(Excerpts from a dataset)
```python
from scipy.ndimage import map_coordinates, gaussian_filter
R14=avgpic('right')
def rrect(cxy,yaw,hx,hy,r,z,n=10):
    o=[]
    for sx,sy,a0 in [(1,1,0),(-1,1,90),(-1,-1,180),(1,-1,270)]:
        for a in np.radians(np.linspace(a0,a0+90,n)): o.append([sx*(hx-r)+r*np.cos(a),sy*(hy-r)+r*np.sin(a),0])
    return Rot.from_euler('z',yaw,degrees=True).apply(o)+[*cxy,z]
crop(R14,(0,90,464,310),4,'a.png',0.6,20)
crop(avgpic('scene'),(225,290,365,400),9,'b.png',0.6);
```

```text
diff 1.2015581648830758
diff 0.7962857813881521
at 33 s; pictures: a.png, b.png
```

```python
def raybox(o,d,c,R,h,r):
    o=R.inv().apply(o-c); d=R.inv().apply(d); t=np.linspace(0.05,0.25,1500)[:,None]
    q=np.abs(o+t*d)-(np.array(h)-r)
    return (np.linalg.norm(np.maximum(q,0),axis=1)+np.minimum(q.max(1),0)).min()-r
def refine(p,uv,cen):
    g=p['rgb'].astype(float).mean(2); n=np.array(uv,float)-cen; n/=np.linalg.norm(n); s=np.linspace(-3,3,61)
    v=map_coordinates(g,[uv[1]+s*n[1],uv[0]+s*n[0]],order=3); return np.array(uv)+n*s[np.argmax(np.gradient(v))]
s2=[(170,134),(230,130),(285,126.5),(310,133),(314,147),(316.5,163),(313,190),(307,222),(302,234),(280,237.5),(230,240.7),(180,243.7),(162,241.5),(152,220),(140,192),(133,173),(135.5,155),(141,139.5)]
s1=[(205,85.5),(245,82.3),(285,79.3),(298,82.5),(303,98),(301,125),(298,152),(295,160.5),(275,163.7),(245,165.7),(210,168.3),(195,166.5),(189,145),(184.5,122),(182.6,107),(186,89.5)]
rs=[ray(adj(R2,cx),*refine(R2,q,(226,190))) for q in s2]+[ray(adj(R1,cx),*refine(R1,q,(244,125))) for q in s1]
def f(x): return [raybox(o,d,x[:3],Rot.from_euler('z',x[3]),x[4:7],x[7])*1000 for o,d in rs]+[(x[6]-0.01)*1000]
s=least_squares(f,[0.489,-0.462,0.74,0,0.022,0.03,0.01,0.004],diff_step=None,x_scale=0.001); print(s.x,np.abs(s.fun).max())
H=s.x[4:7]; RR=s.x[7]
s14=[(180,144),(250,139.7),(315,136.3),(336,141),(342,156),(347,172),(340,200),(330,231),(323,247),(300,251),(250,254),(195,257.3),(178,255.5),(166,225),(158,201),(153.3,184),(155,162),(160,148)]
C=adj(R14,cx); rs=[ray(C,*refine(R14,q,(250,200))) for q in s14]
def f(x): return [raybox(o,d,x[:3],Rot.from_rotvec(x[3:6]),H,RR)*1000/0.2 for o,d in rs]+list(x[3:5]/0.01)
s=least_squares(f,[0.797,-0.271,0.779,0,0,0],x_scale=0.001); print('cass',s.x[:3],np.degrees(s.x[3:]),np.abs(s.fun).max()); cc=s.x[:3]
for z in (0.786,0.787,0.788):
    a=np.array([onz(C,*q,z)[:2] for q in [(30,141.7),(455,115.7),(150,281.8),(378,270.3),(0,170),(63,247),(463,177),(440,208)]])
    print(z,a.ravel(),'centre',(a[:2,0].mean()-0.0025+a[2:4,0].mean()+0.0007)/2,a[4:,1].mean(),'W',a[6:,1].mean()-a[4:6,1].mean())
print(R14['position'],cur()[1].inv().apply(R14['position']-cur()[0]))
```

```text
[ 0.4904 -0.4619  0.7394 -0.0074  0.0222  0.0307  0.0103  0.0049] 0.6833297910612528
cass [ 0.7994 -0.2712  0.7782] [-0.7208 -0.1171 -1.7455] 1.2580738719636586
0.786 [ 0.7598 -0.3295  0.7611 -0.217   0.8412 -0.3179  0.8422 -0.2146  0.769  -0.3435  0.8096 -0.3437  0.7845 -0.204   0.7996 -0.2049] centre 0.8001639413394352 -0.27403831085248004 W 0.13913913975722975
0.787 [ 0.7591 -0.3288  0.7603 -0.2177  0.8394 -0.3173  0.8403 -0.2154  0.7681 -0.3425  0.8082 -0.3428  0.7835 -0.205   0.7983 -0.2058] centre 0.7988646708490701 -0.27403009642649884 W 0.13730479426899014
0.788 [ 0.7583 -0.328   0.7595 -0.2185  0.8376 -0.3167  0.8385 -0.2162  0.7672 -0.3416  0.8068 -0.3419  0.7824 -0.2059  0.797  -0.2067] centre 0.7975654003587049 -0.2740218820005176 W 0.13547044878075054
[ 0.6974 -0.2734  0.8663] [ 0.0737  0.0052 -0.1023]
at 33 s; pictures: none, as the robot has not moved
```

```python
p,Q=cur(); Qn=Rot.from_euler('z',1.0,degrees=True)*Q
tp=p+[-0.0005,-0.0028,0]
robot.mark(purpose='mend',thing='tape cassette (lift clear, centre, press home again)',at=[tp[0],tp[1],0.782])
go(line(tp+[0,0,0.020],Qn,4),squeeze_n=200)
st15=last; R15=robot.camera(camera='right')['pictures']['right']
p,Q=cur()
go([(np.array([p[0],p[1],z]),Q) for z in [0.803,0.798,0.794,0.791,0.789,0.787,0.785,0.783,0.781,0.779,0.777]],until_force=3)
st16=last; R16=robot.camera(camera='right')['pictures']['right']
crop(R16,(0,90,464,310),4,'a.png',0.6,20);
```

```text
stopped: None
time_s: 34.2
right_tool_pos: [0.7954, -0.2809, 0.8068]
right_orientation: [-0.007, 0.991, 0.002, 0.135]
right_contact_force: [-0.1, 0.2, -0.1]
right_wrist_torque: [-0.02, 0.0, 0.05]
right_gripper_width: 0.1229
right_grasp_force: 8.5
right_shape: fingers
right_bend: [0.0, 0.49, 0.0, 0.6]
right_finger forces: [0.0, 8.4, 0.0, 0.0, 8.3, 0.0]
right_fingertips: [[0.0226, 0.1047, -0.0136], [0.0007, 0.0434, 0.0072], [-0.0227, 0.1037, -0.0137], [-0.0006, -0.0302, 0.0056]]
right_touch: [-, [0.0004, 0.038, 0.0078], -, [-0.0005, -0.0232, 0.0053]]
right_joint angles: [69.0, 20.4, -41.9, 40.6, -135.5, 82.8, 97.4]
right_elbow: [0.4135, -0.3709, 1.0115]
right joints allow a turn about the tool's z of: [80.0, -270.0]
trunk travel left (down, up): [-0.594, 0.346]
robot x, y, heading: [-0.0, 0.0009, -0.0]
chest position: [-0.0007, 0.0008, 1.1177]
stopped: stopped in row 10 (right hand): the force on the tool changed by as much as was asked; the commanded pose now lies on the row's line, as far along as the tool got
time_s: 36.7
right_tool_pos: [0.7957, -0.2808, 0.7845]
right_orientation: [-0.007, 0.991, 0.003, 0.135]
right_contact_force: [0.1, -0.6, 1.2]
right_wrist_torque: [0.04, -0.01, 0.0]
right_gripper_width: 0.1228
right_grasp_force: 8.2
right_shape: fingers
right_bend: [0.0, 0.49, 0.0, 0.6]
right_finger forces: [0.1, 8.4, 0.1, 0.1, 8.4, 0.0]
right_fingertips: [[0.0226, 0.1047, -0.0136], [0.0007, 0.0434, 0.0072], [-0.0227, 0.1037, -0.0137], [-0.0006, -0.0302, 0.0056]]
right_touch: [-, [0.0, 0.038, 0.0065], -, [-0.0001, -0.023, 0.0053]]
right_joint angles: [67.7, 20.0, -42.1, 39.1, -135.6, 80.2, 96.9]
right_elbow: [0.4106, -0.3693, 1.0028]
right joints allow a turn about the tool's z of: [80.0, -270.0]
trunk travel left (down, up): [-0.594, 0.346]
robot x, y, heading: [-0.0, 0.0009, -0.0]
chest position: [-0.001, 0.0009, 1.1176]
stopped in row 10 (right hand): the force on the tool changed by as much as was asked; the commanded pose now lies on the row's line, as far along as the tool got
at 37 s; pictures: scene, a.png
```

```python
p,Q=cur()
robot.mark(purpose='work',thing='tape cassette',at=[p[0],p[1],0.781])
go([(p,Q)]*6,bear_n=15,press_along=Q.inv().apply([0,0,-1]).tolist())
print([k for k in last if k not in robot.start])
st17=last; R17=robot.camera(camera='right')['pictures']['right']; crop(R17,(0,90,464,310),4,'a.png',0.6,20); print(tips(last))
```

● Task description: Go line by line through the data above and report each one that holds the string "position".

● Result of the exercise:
print(R14['position'],cur()[1].inv().apply(R14['position']-cur()[0]))
chest position: [-0.0007, 0.0008, 1.1177]
chest position: [-0.001, 0.0009, 1.1176]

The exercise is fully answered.